[November 14, 2016] While waiting to vote this past week, Election Day Tuesday, I struck up a conversation with an older gentleman and his wife. He was a Korean War veteran, she a retired state judge, both were vivid reminders of how much our older generation still has to contribute. While none of us volunteered who we would be voting, the conversation quickly turned to how much power the U.S. president has gained over the past 50 plus years or so. Such a concept is not new but the two authors I highlight today reinforce that idea and are convincing why it has happened without much notice by the people or by the Congress. Good reading!
The Cult of the Presidency: America’s Dangerous Devotion to Executive Power , Gene Healy, 2008 (updated 2009)
Cato Institute scholar and author Gene Healy has written about a subject most people in Washington D.C. don’t want you to hear about. Both political parties, as well as the American people, want a stronger, more active, more powerful president who can fix the world’s problems and fulfill their individual needs. Healy convincingly argues that the more power the U.S. president gains – in opposition to the constitutionally arranged checks and balances – the more danger the citizens are exposed to regardless of political party. The presidency has morphed into a messianic, personality-centered cult, not the modest office of the executive branch. Healy does a great job at tracing the growth of this power of the office from one of specified and limited power at the time of our Founding Fathers to one of tremendous power today. This explains the gross overreach in the last several political administrations. Highly recommended.

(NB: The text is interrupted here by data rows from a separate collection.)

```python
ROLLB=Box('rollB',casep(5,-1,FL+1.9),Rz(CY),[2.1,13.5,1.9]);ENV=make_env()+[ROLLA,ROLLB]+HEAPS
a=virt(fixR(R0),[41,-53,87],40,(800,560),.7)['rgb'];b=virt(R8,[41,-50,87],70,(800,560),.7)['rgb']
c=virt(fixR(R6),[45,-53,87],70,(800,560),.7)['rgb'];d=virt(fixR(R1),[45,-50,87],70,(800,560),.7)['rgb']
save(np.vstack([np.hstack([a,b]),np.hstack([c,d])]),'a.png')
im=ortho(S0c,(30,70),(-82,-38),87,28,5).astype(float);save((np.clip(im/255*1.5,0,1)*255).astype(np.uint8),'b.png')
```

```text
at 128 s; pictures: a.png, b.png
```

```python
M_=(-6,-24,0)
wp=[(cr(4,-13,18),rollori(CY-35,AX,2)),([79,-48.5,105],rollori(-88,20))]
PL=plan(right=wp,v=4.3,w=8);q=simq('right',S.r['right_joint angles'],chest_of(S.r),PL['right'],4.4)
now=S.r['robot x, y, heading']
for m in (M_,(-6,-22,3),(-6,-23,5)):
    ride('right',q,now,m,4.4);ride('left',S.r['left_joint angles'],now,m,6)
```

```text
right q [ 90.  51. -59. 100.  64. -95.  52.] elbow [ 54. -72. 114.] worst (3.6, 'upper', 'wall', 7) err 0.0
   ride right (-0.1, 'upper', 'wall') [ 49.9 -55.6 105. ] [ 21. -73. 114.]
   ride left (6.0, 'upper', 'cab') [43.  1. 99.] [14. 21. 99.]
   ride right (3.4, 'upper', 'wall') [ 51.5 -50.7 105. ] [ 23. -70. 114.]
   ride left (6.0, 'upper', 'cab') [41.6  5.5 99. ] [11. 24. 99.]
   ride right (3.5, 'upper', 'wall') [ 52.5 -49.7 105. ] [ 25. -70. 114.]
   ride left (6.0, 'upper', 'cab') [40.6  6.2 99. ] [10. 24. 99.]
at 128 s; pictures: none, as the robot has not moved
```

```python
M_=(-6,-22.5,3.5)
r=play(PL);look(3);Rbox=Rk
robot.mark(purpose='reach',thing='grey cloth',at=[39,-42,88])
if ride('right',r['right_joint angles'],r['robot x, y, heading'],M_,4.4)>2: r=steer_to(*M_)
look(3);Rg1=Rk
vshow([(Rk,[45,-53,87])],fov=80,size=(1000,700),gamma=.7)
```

False Idol: Barack Obama and the Continuing Cult of the Presidency, Gene Healy, 2012
Author Gene Healy follows up on his 2008 book (see above) which was written at the end of the George Bush, Jr. presidency. The latest book uses president Obama’s first term as a major example to validate his original arguments. Healy tells us that Obama has claimed broad powers over the U.S. economy, foreign affairs (including treaties), the power to launch wars, assassinate American citizens abroad (not on the battlefield), and greatly empower large bureaucracies that have no accountability to the Congress or the American people. The campaigns for Obama were a chance to show everyone that he could miraculously “transform America” and solve all the nations problems including “slowing the rising tides of climate change.” Note however that this is not a hit piece on Obama but on the steadily increasing power of the presidency that threatens our freedoms. Highly recommended.